Путешествие в Англию – 7

Однако в целом приобретенный опыт не пропал даром. Барри Уланов приводит следующие слова Дюка: «Самое важное, что подарила мне Европа, — это творческий подъем. Это помогло мне преодолеть рутину. Такие вещи дают силу двигаться вперед. Если там считают, что я такая замечательная фигура, то, может, и правда мне удалось сказать свое слово, может, наша музыка действительно что‑то значит». За два месяца, проведенных в Европе, Эллингтон привлек к себе внимание людей, занимавших весомое положение в обществе. Английская пресса посвятила ему такое количество материалов, на какое в США он и рассчитывать не мог за столь короткий период. Но самое главное, пожалуй, заключалось в том, что музыканты, журналисты из «Мелоди мейкер», а также критики, как, например, Констант Ламберт, отнеслись к нему как к выдающемуся композитору.
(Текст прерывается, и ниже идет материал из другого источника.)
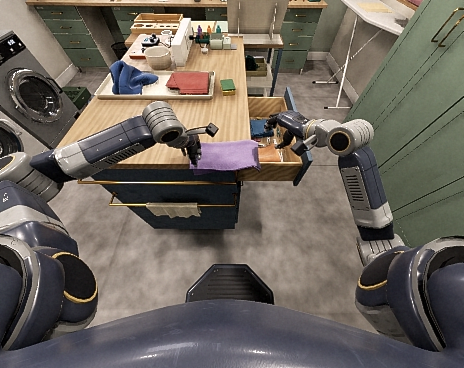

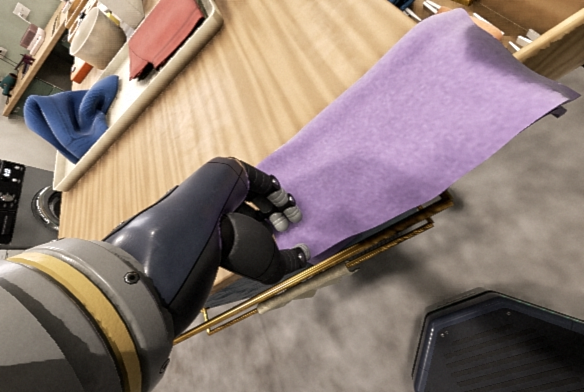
Ламберт напишет в газете «Нью стейтсмен»: «Я не знаю у Равеля ничего, что можно было бы сравнить по изощренности с многообразными сольными эпизодами в середине бурной композиции „Hot and Bothered“, а у Стравинского — ничего сравнимого по динамичности с ее заключительным разделом». И именно эта оценка окончательно убедила Эллингтона в том, что он является — или может стать — настоящим композитором, со всеми вытекающими из этого последствиями, предопределяющими сиюминутную славу и будущее бессмертие. И вновь воспитание, полученное Эллингтоном, обусловило его реакцию на происходящее. Луи Армстронг, годом раньше оказавшийся в аналогичной ситуации, вырос в бедном гетто с очень жесткими нравами, где большинство жителей не умело ни читать, ни писать. Понимание искусства как особого призвания, а личности художника — как хранителя огня было ему недоступно. И когда критики твердили о его «артистической натуре» и призывали не скатываться к коммерции, он не вполне мог уразуметь, чего от него хотят.

Дюк Эллингтон, напротив, принадлежал к среднему классу, где к слову «композитор» почти автоматически прибавлялось определение «великий». Он знал — или же считал, что знает, — что такое «художник», и, если уж ему суждено было стать таковым, он сознавал, что должен соответствовать этой роли.

В значительной мере Дюк обманывал себя относительно собственного успеха в Англии. Шумиха, поднятая в печати, и восторг публики были во многом обусловлены новизной впечатления, производимого ансамблем. Европейские патроны отдавали себе в этом полный отчет и не очень‑то стремились подписать новый контракт. К тому же количество любителей джаза в Европе оставалось ничтожно малым и вряд ли превышало несколько тысяч человек, по большей части музыкантов. Более того, у представителей европейского музыкального истэблишмента, в отличие от Ламберта, ни музыка Эллингтона, ни джаз как таковой не вызывали никакого энтузиазма. На это «искусство» смотрели сверху вниз. А во Франции интеллигенция просто относилась к нему с презрением, как, впрочем, и сам Ламберт несколькими годами раньше. Ламберт, в сущности, знал о джазе гораздо меньше, чем ему казалось. Джим Годболт отмечал в своей истории британского джаза: «Что касается джаза, то сердце Ламберта, возможно, и вело его по верному пути, но в своих суждениях и оценках он недалеко ушел от любого из случайных газетных писак…»

Одно лишь остается загадкой: почему Эллингтону понадобилось признание европейцев, чтобы осознать, что его творчество находит отклик и за пределами «Коттон‑клаб». Посетители Гарлема, принадлежавшие к артистическому кругу, говорили ему об этом и раньше. Его принимали в Белом доме, приглашали с лекциями в колледжи. Значительным композитором его считали Р. Д. Даррелл, Дж. Хэммонд и другие музыковеды, причем еще за несколько лет до того, как он отправился в Англию. И тем не менее именно успех в Европе, а не в Америке придал ему уверенности в себе, и Дюк вернулся домой с намерением создавать более серьезную музыку, подобную той, что звучит в композиции «Creole Rhapsody».